Network Members: Stefanie Schmidt

 

Stefanie Schmidt



I am a PostDoc researcher at Freie University of Berlin where I am currently the Principal Investigator of the project “The economy of Byzantine and Early Islamic Aswan mirrored in papyri, ostraca, inscriptions and the archeological evidence” funded by the German Research Foundation (DFG, project no. 421143221). The study aims at investigating economic change from a primarily Christian to a Muslim society and will be published in a monograph. I hold a PhD in Ancient History and developed a special focus in Greek, Coptic, and Arabic papyrology as well as Arabic epigraphy.
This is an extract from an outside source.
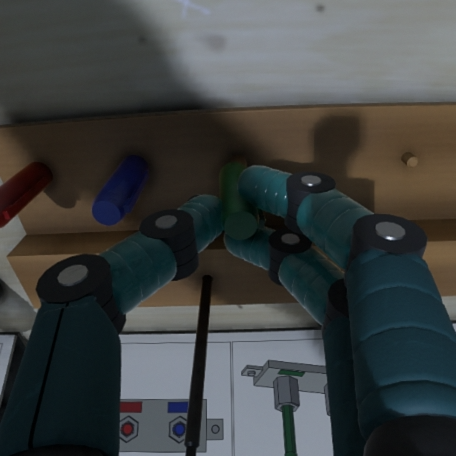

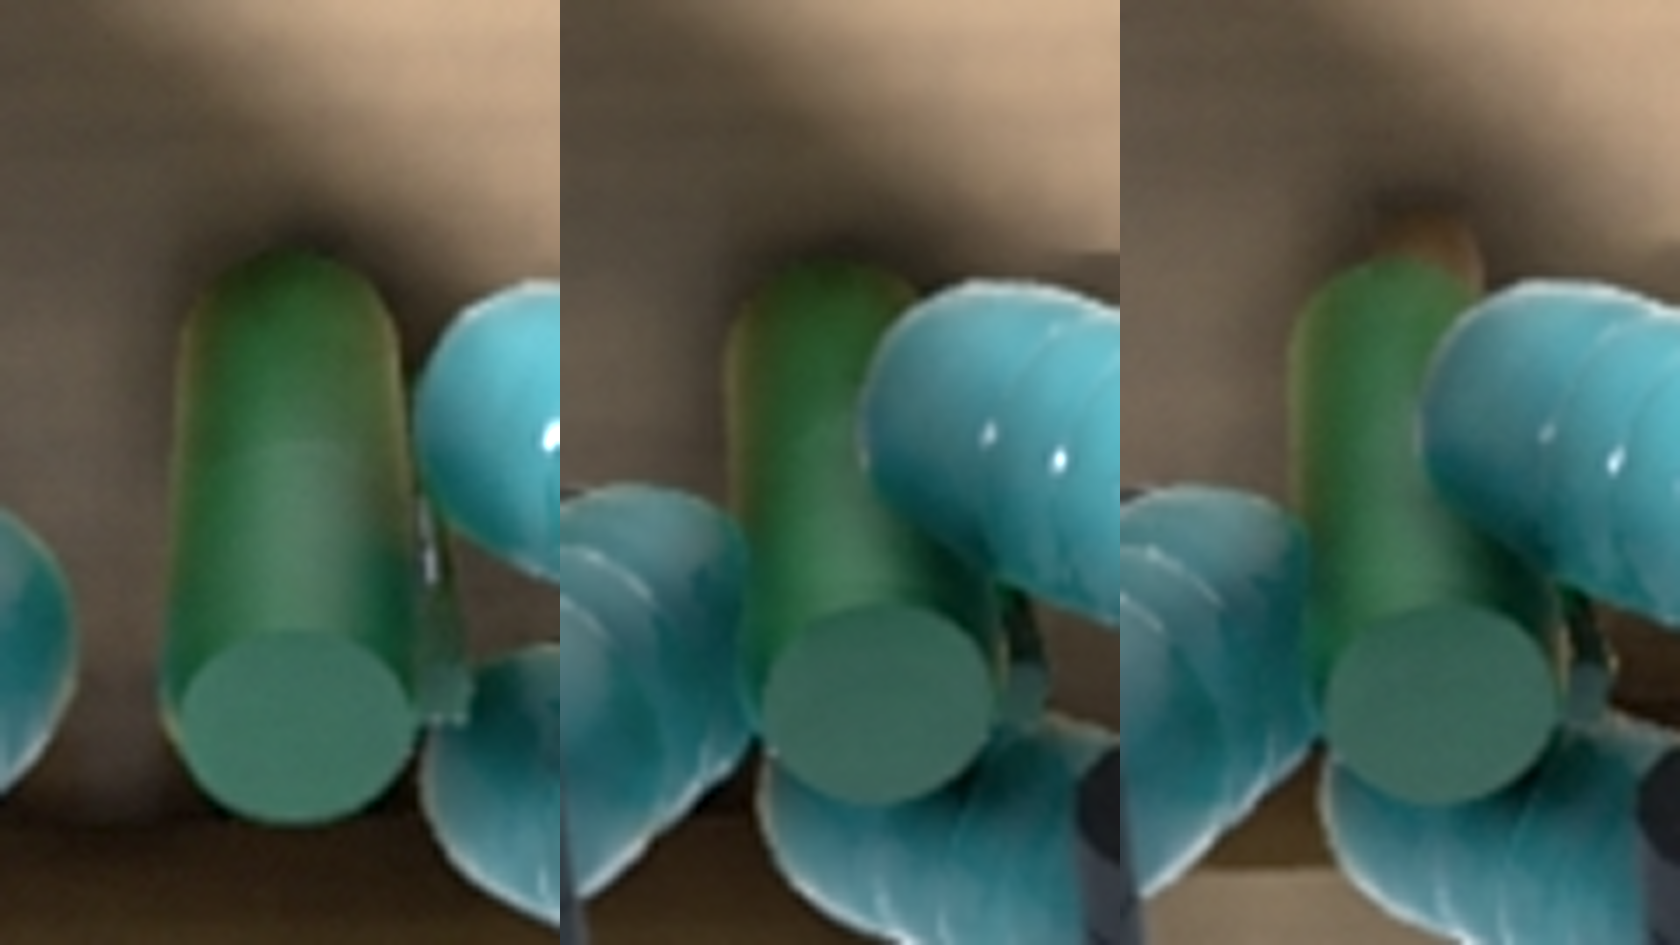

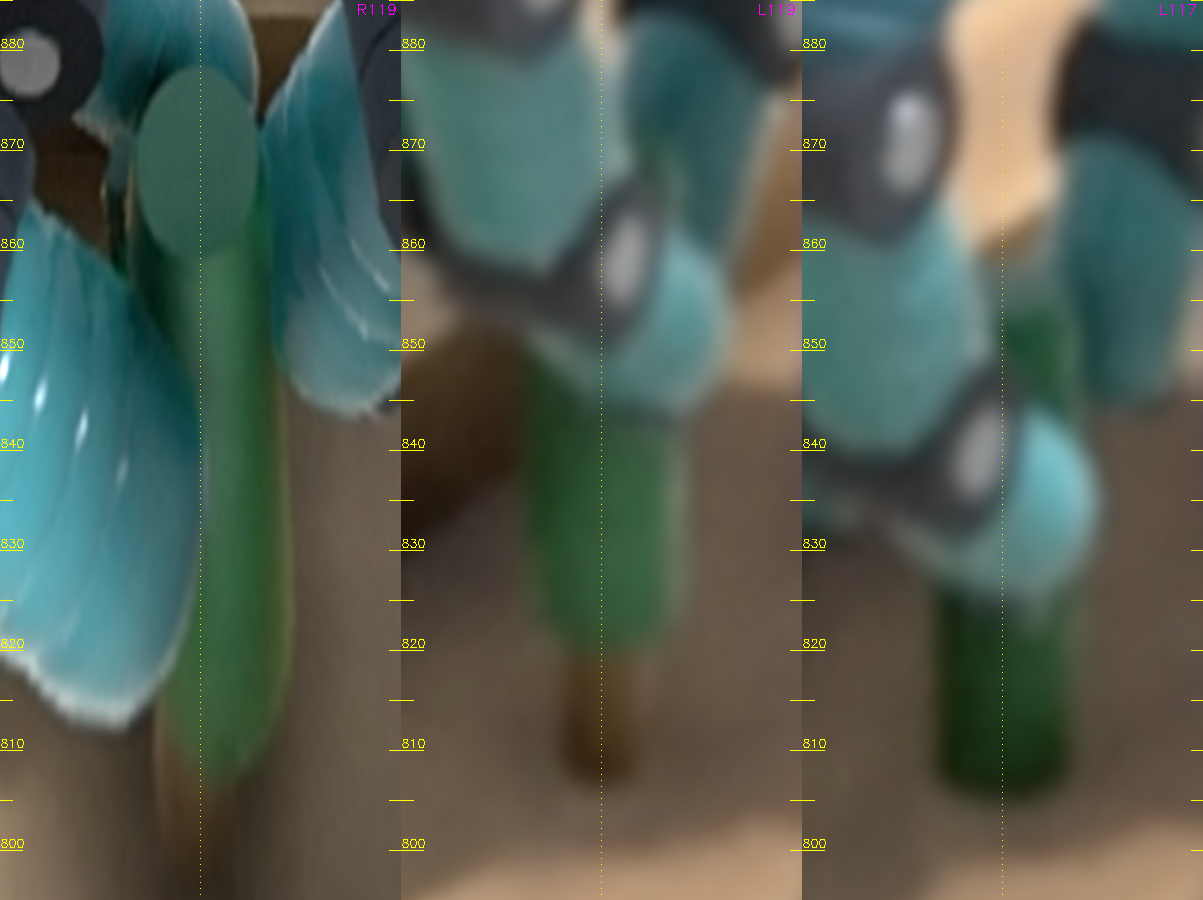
My research interests include the Roman, Byzantine, and Islamic economy (1st to 10th cent. CE) and are inspired by the interest to understand the economic and social drive behind transitional processes including which impact social norms and institutions may have had on these developments (e.g. City and Economy in Roman Egypt (transl.) (2014)). I published on the Muslim poll-tax in Egypt and proposed a new understanding of this hitherto as a Muslim institution understood tax (e.g. Schmidt, S., “Adopting and Adapting – Zur Kopfsteuer im frühislamischen Ägypten”, in: Proceedings of the 28th International Congress of Papyrology, August 1–6, 2016, Barcelona, Barcelona 2019, 586–593).
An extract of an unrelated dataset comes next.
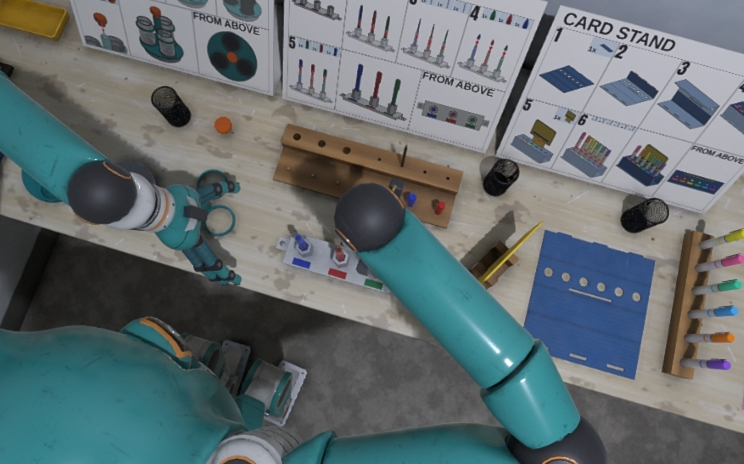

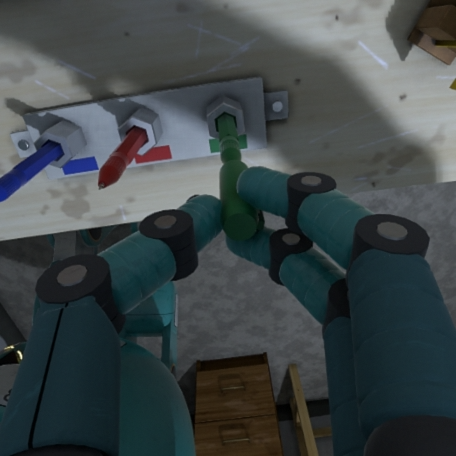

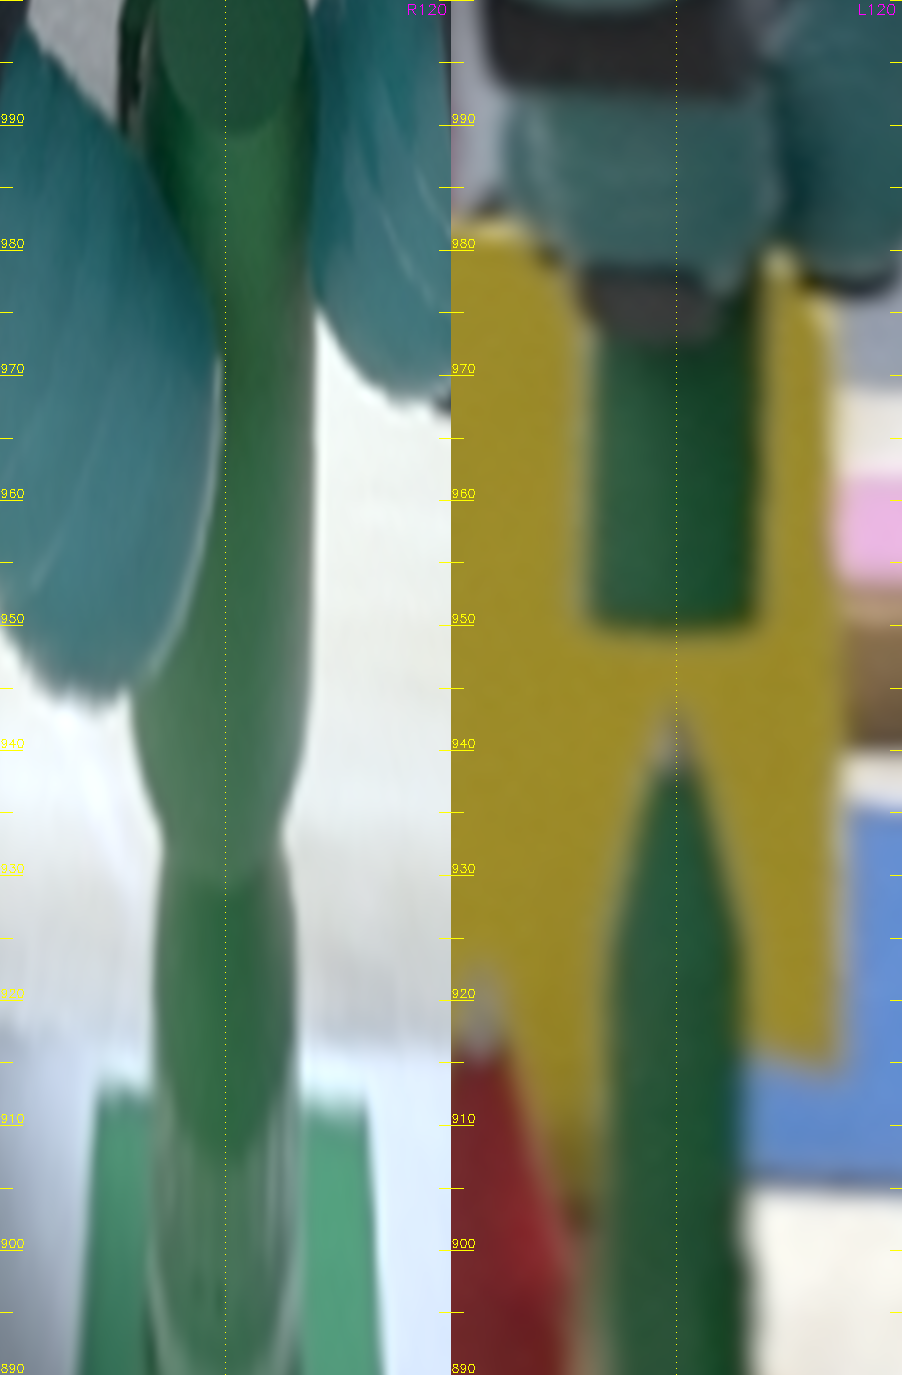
My most recent study is a holistic analysis of the formulaic patterns of about 1.500 Arabic tombstones from the Museum in Cairo in which I identify standard formulas for tombstones from early Islamic Aswan and Cairo (Schmidt, S., “The problem of the origin of tombstones from Aswan in the Museum of Islamic Art in Cairo”, Chronique d’Egypte 96/192 (2021), 353-370).